Fed Chairman Bernanke gave a curious and worrying signal in his appearance yesterday before the Joint Economic Committee of Congress.
He said, in the Q&A session that followed his testimony, that the recovery was ‘close to faltering.’
This subtly contradicted what he said in his pre-written statement.
In that, he noted GDP growth in 1H 2011 averaged less than 1% annualised, but “in the second half of the year seems likely to be more rapid than in the first half.”
Perhaps the most important thing to note: Mr. Bernanke talks of a faltering recovery in a fortnight when much of the most recent US data have been more positive than a month ago.
Next thing to remember - don’t generalize.
Instead, accumulate evidence, whilst keeping an open mind.

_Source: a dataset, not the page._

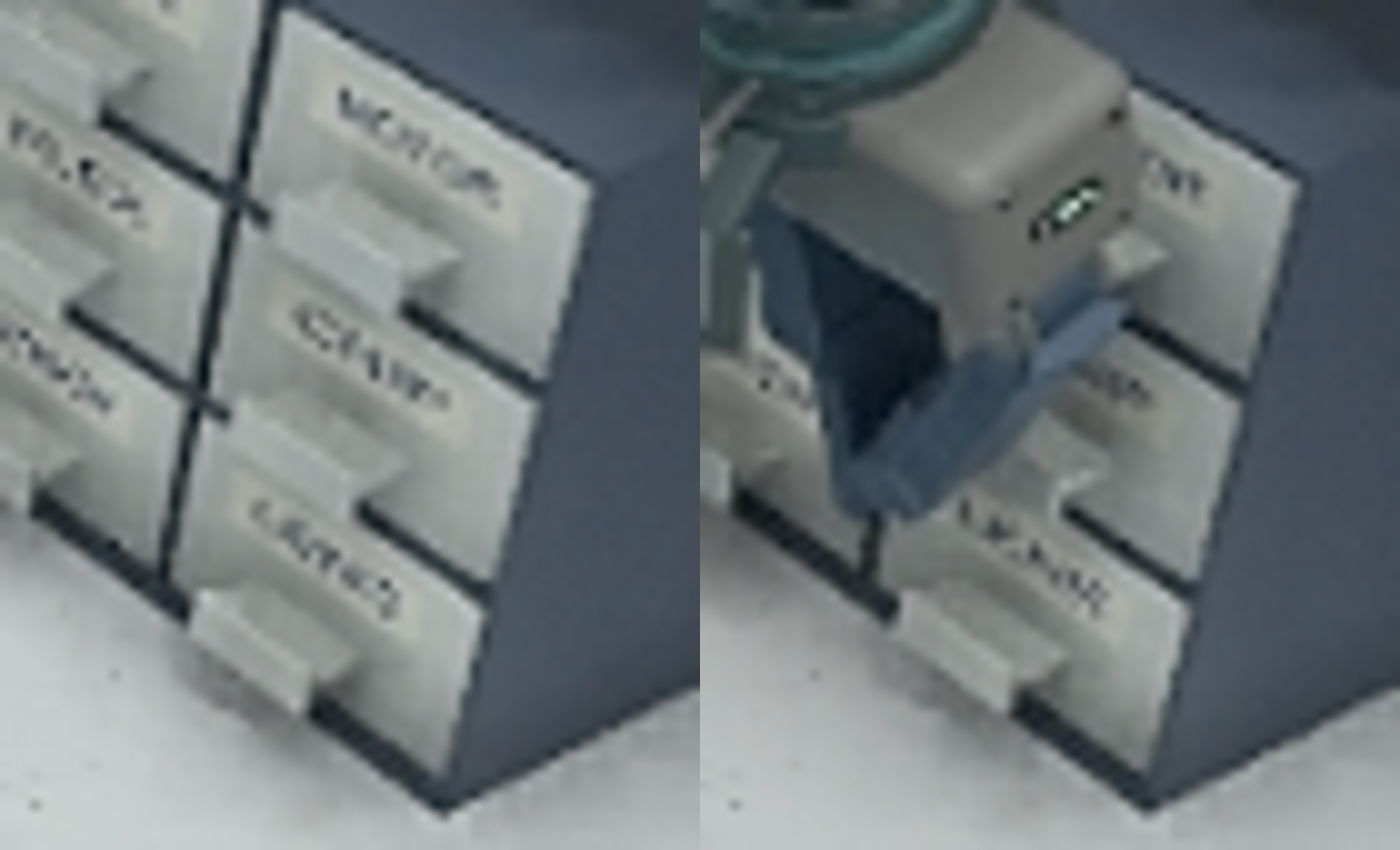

The next big economic data release - after payrolls coming in a day and a half - will be US 3Q GDP data.
Some recent good data which should feed into 3Q GDP:
- Personal consumption figures for July and August point to on-track demand and 1-2% annualised growth in 3Q.

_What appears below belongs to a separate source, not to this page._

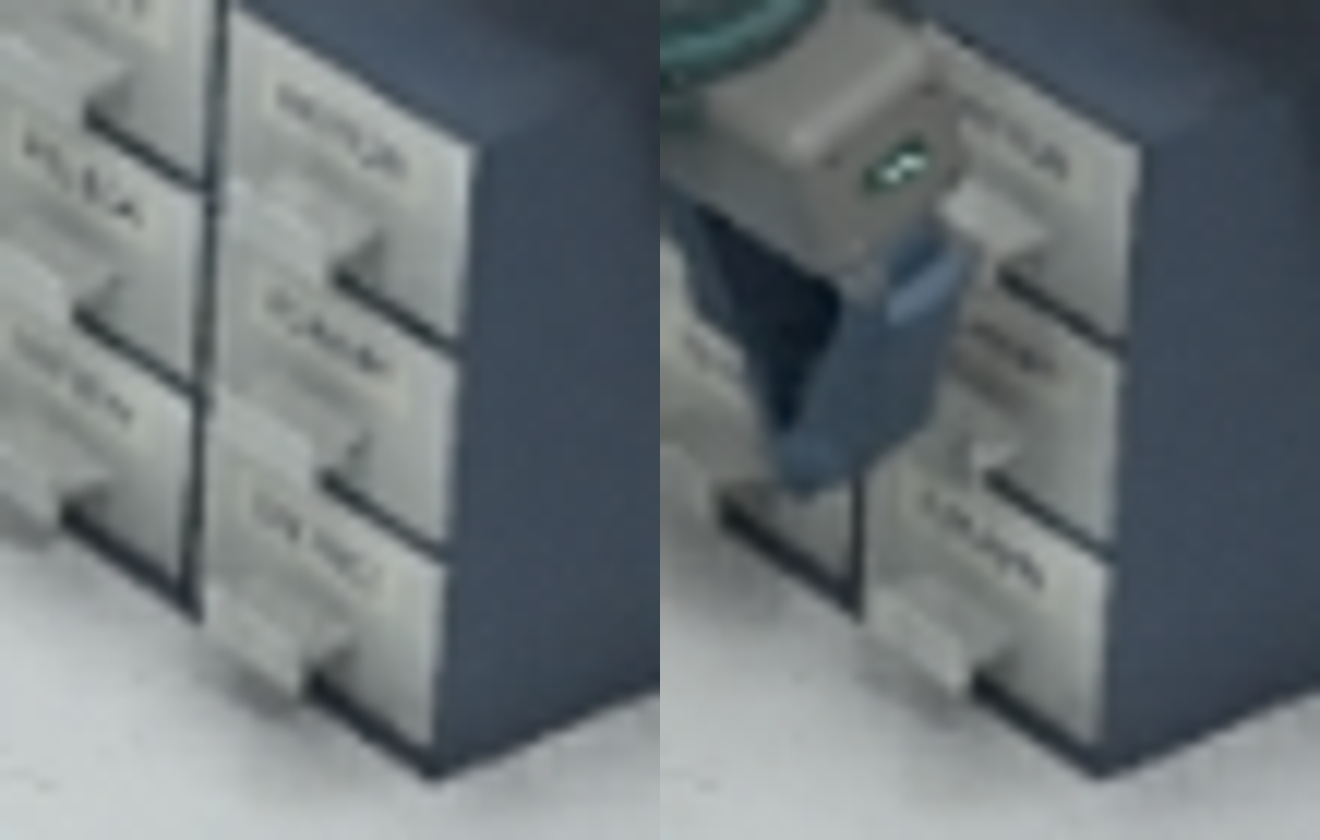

- Net balance of international trade data for first two months of 3Q are strong
- Shipments of non-defence capital goods ex-aircraft were higher in July-August vs 2Q
Perhaps the Fed Chairman’s concern over growth is based on anecdotal reports from the central bank’s contacts in industry?

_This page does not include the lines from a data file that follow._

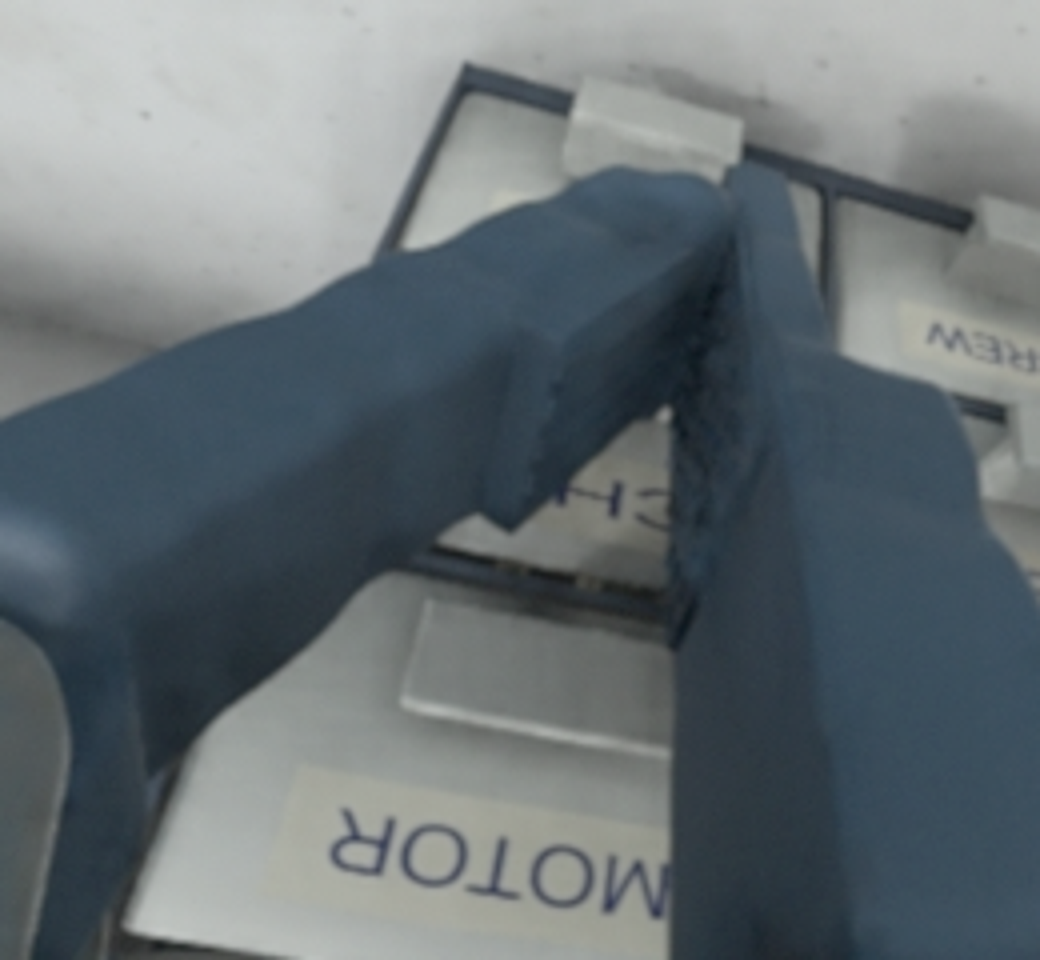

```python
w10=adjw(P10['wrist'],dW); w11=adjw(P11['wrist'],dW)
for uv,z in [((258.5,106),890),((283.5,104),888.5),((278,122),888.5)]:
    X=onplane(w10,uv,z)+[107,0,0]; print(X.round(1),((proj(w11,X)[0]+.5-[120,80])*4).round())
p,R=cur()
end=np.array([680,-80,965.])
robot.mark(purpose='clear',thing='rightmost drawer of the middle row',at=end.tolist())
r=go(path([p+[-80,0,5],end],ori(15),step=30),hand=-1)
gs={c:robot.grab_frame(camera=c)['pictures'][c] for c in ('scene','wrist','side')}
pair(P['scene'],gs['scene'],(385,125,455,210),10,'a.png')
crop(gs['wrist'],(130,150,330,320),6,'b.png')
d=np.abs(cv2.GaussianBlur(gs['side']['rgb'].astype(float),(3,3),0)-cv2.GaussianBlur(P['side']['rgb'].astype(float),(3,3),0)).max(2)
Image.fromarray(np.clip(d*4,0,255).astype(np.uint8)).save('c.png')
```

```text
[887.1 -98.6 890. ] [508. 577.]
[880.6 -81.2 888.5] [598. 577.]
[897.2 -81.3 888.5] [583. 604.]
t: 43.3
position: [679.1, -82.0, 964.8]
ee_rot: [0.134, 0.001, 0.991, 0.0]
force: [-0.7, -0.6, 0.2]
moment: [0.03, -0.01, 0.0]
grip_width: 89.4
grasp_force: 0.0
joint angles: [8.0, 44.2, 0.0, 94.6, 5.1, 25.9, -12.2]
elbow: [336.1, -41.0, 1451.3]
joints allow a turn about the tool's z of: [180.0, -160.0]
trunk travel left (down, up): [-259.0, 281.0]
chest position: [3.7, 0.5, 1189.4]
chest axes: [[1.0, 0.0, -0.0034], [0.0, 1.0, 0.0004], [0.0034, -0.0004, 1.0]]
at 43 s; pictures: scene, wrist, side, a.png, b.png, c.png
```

Well, the surest recent industrial data we had were in the September manufacturing ISM.
They were promising. But we perhaps should look lower down and note the sub-index for the backlog of orders plunged to 41.5. from 46.0.
That was the lowest reading for backlogs since April 2009.
We should bear in mind that Mr. Bernanke is probably also focused on potential banking troubles [who isn’t?]
In his testimony he referred to sovereign debt problems in Europe as “a significant source of stress in global financial markets.”